**A. Analysis of the Abundancy Index**

Let f(p, k) = I(p^k) = Sigma[p^k]/(p^k).

This is a rational function of two parameters: a prime p and the exponent k.

Fix p :

I(p^k) = g(c_1, k) = I(c^k) where {c_1} = a fixed Euler prime p

Fix k :

I(p^k) = g(p, c_2) = I(p^{c_2}) where {c_2} = a fixed exponent k of the Euler prime p

Note that:

I(p^k) is a monotone decreasing function of p (for constant k)

I(p^k) is a monotone increasing function of k (for constant p)

In both cases, f(p^k) = I(p^k) is a monotone rational function of the parameters p and k.

It follows that, for both cases, f is injective. (That is, "counting" will be possible.)

In order for f to be bijective, f has to be surjective.

(That is, in order to guarantee existence of the pre-image(s).)

Given a rational number a/b, does the equation I(x) = a/b always have (at least) one solution?

To this end, we have the following definitions of terms:

Definition A.0 Let a rational number q = a/b be given in lowest terms (i.e. gcd(a, b) = 1). Let x be in Z+.

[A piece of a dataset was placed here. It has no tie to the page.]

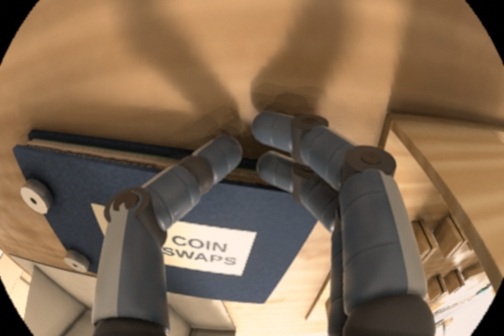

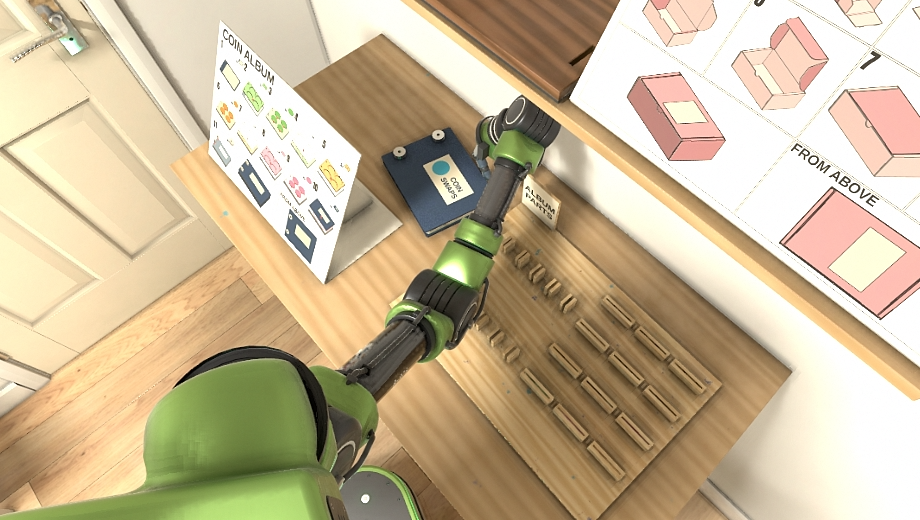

(i) If I(x) = q has no solution, then q is called an abundancy outlaw.

(ii) If I(x) = q has at least one solution, then q is called an abundancy index.

Definition A.1 Let a rational number q = a/b be given in lowest terms (i.e. gcd(a, b) = 1). Let x be in Z+.

Suppose q is an abundancy index.

(i) If I(x) = q has exactly one solution, then x is called a solitary number.

(ii) If x is one of at least two solutions of I(x) = q, then x is called a friendly number.